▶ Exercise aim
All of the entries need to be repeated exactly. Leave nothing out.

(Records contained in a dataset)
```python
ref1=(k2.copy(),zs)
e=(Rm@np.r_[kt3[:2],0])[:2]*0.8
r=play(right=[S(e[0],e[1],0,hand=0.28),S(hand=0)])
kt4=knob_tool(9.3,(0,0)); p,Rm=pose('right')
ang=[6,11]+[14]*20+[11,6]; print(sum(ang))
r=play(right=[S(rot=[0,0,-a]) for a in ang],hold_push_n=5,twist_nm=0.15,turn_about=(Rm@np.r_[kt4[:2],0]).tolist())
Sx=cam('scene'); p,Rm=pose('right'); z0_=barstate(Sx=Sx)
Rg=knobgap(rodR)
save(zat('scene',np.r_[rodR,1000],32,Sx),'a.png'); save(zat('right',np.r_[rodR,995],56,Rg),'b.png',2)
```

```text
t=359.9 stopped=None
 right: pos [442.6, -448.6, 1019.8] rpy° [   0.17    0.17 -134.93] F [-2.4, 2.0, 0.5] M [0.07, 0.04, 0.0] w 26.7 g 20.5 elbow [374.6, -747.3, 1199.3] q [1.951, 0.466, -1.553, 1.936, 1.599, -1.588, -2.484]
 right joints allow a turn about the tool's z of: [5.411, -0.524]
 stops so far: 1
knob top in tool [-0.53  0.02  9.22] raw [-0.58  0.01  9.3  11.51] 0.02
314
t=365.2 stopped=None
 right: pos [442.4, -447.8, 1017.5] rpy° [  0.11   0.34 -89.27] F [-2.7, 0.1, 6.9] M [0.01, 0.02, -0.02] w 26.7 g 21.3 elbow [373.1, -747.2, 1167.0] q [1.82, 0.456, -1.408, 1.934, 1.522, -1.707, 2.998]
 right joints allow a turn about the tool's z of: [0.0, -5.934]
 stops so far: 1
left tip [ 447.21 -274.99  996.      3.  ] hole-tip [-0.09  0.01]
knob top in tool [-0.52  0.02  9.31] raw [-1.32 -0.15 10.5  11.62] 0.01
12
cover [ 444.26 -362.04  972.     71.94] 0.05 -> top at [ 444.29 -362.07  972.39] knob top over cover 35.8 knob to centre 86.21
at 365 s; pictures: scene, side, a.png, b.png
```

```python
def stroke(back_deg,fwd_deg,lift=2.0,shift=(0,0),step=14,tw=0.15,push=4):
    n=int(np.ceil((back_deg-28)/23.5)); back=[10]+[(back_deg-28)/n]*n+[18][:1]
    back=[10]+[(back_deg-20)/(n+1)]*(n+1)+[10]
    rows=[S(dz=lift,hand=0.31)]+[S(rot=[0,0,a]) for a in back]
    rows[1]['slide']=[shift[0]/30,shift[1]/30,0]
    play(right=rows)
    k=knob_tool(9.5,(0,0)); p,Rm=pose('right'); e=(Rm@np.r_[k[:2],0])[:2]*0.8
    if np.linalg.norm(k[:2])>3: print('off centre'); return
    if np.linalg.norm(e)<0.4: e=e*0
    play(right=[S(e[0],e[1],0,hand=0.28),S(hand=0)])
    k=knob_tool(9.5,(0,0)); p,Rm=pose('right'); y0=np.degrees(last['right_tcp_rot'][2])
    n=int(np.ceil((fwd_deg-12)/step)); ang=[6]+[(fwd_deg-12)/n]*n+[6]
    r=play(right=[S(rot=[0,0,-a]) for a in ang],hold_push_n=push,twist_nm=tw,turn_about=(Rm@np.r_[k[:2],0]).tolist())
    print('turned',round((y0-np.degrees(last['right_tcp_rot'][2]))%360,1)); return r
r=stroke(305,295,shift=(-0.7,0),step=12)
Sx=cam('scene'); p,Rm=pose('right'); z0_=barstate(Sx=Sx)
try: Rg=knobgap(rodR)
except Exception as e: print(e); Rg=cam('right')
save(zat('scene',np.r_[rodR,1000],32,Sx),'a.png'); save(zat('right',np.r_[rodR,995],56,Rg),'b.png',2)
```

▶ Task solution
```python
ref1=(k2.copy(),zs)
e=(Rm@np.r_[kt3[:2],0])[:2]*0.8
r=play(right=[S(e[0],e[1],0,hand=0.28),S(hand=0)])
kt4=knob_tool(9.3,(0,0)); p,Rm=pose('right')
ang=[6,11]+[14]*20+[11,6]; print(sum(ang))
r=play(right=[S(rot=[0,0,-a]) for a in ang],hold_push_n=5,twist_nm=0.15,turn_about=(Rm@np.r_[kt4[:2],0]).tolist())
Sx=cam('scene'); p,Rm=pose('right'); z0_=barstate(Sx=Sx)
Rg=knobgap(rodR)
save(zat('scene',np.r_[rodR,1000],32,Sx),'a.png'); save(zat('right',np.r_[rodR,995],56,Rg),'b.png',2)
```

```text
t=359.9 stopped=None
 right: pos [442.6, -448.6, 1019.8] rpy° [   0.17    0.17 -134.93] F [-2.4, 2.0, 0.5] M [0.07, 0.04, 0.0] w 26.7 g 20.5 elbow [374.6, -747.3, 1199.3] q [1.951, 0.466, -1.553, 1.936, 1.599, -1.588, -2.484]
 right joints allow a turn about the tool's z of: [5.411, -0.524]
 stops so far: 1
knob top in tool [-0.53  0.02  9.22] raw [-0.58  0.01  9.3  11.51] 0.02
314
t=365.2 stopped=None
 right: pos [442.4, -447.8, 1017.5] rpy° [  0.11   0.34 -89.27] F [-2.7, 0.1, 6.9] M [0.01, 0.02, -0.02] w 26.7 g 21.3 elbow [373.1, -747.2, 1167.0] q [1.82, 0.456, -1.408, 1.934, 1.522, -1.707, 2.998]
 right joints allow a turn about the tool's z of: [0.0, -5.934]
 stops so far: 1
left tip [ 447.21 -274.99  996.      3.  ] hole-tip [-0.09  0.01]
knob top in tool [-0.52  0.02  9.31] raw [-1.32 -0.15 10.5  11.62] 0.01
12
cover [ 444.26 -362.04  972.     71.94] 0.05 -> top at [ 444.29 -362.07  972.39] knob top over cover 35.8 knob to centre 86.21
at 365 s; pictures: scene, side, a.png, b.png
```

```python
def stroke(back_deg,fwd_deg,lift=2.0,shift=(0,0),step=14,tw=0.15,push=4):
    n=int(np.ceil((back_deg-28)/23.5)); back=[10]+[(back_deg-28)/n]*n+[18][:1]
    back=[10]+[(back_deg-20)/(n+1)]*(n+1)+[10]
    rows=[S(dz=lift,hand=0.31)]+[S(rot=[0,0,a]) for a in back]
    rows[1]['slide']=[shift[0]/30,shift[1]/30,0]
    play(right=rows)
    k=knob_tool(9.5,(0,0)); p,Rm=pose('right'); e=(Rm@np.r_[k[:2],0])[:2]*0.8
    if np.linalg.norm(k[:2])>3: print('off centre'); return
    if np.linalg.norm(e)<0.4: e=e*0
    play(right=[S(e[0],e[1],0,hand=0.28),S(hand=0)])
    k=knob_tool(9.5,(0,0)); p,Rm=pose('right'); y0=np.degrees(last['right_tcp_rot'][2])
    n=int(np.ceil((fwd_deg-12)/step)); ang=[6]+[(fwd_deg-12)/n]*n+[6]
    r=play(right=[S(rot=[0,0,-a]) for a in ang],hold_push_n=push,twist_nm=tw,turn_about=(Rm@np.r_[k[:2],0]).tolist())
    print('turned',round((y0-np.degrees(last['right_tcp_rot'][2]))%360,1)); return r
r=stroke(305,295,shift=(-0.7,0),step=12)
Sx=cam('scene'); p,Rm=pose('right'); z0_=barstate(Sx=Sx)
try: Rg=knobgap(rodR)
except Exception as e: print(e); Rg=cam('right')
save(zat('scene',np.r_[rodR,1000],32,Sx),'a.png'); save(zat('right',np.r_[rodR,995],56,Rg),'b.png',2)
```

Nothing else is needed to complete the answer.